KMPC was one of the greatest stations I ever heard. The 1979-1980 lineup was superb: Robert W Morgan, Geoff Edwards, Wink Martindale and Gary Owens. That "unforgettable" format was outstanding.

With the success of Imus on WFAN in 1992, I guess KMPC wanted Robert W to emulate him.Hard to believe it's been twenty years since KMPC stopped playing music. WNEW AM in New York also stopped the music twenty years ago. Great stations like KMPC and WNEW were one of a kind. Too bad there isn't a place for stations like this anymore.
 
"Budget Bill"---which is not to be confused with the ongoing Boehner-Obama debate---was, of course, Bill Ward. He had worked in Dallas, Louisville, Providence and Atlanta before coming to KBLA in March 1967. (KBLA was a top-40 station at 1500 AM in Burbank.) Ward changed the station to country K-Bar-B-Q, KBBQ. In 1971 he was hired by KLAC, which had switched to a country format in 1970, and was manager there from 1972 to 1979. In 1982, after serving as an executive with Metromedia for three years, he took over KMPC. In 1985 he oversaw the purchase of KUTE and that station's format change from r&b to AC as KLIT, "K-Lite." The "Budget Bill" nickname is a misnomer; he certainly didn't seem averse to spending money.

While at KLAC, Ward brought back sportscaster Jim Healy, who had been at the station from 1961 to 1965. Healy's fifteen-minute sportscast became more and more popular, especially when Healy started using drop-ins and sound bites featuring athletes and coaches. (Tom Lasorda: "What's my opinion of Kingman's performance? What the f*** do you think is my opinion of it? I think it was f***in' horse****.") In 1984 Ward brought Healy over to KMPC. I wonder how KMPC would have fared if they had tried a sports format in the mid-'80s.
 
To give it a timeline, KMPC was MOR until 1973, Adult Contemporary from 1973 onward, and added talk programs from late 1979 on, until finally going all talk in late 1980.
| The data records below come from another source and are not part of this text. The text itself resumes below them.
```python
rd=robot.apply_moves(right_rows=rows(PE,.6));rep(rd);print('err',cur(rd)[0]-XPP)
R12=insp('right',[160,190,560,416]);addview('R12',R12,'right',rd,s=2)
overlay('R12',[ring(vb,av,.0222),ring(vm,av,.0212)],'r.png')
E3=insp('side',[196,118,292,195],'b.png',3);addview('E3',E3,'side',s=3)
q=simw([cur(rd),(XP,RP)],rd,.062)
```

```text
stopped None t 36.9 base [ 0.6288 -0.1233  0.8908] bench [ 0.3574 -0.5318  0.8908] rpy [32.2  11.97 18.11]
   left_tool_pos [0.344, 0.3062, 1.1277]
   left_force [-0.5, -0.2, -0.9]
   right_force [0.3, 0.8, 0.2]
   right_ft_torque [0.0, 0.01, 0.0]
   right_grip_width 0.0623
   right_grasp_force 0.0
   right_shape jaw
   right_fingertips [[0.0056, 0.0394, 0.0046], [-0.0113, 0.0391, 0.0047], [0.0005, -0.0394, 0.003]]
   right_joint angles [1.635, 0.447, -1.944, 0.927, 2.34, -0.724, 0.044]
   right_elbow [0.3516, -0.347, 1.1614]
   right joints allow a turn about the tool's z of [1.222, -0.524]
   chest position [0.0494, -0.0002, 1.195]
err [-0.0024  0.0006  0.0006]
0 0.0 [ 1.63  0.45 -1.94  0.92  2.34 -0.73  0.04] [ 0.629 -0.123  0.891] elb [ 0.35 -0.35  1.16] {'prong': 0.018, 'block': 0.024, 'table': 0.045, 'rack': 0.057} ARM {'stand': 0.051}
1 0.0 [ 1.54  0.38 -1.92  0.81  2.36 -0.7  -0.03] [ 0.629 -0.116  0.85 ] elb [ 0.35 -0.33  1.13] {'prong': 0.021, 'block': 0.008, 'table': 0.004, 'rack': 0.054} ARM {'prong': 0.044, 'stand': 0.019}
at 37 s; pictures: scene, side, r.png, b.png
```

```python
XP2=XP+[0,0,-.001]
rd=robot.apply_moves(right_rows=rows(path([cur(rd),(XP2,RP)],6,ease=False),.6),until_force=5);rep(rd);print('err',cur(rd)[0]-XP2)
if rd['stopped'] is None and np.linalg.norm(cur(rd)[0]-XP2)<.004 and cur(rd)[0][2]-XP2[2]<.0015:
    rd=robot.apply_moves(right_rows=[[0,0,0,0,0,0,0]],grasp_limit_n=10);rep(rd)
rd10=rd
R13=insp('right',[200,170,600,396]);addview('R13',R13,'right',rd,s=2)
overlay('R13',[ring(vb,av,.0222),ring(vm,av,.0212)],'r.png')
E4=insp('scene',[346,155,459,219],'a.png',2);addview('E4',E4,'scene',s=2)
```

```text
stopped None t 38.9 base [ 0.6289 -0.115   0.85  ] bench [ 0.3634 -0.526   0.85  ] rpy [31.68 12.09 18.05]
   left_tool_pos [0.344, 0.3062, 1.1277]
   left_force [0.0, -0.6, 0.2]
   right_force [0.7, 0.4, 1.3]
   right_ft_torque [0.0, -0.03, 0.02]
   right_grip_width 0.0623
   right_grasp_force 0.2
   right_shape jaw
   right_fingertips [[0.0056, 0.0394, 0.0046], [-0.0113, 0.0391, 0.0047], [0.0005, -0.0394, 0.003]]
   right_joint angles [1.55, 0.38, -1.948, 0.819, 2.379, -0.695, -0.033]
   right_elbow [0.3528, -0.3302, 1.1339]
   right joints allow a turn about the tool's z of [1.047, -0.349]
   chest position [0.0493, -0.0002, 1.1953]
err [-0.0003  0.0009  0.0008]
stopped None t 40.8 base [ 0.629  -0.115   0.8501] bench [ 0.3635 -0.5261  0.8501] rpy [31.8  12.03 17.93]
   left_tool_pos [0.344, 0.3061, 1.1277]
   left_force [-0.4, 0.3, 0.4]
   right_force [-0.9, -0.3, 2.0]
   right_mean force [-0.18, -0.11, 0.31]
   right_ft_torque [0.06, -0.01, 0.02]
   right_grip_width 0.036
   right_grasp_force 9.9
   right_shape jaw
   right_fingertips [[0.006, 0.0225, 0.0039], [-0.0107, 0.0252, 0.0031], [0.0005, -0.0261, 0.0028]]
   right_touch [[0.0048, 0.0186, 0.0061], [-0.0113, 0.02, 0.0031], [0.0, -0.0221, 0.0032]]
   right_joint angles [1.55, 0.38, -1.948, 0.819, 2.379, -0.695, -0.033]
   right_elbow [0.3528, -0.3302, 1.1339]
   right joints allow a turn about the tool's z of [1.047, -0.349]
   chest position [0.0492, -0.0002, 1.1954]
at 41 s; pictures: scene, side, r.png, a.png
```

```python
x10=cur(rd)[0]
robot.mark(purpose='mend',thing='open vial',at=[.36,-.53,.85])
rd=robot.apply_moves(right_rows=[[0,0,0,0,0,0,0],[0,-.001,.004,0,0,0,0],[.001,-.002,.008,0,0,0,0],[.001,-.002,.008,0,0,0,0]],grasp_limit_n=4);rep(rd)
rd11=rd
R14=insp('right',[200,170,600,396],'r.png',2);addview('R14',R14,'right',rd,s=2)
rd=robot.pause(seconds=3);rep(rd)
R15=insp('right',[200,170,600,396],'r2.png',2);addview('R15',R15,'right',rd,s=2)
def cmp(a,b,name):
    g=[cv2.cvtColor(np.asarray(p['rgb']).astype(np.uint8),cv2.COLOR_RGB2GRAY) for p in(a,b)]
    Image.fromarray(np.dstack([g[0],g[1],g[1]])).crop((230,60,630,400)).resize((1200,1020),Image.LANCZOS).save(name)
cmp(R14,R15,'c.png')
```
They tanked while several KMPC alums (Whittinghill, Owens, Johnny Magnus) racked up big numbers playing standards on KPRZ (1150) through 1981.

KMPC figured they could do that, too, with a better signal than KPRZ, and went back to music as a standards station (consulted by Bill Drake, who customized his "HitParade" format for it) in May of 1982. It took them a few books, but they knocked KPRZ off (it became KIIS-AM again), and they had a 10 year run with standards before the flip to sports in May of 1992.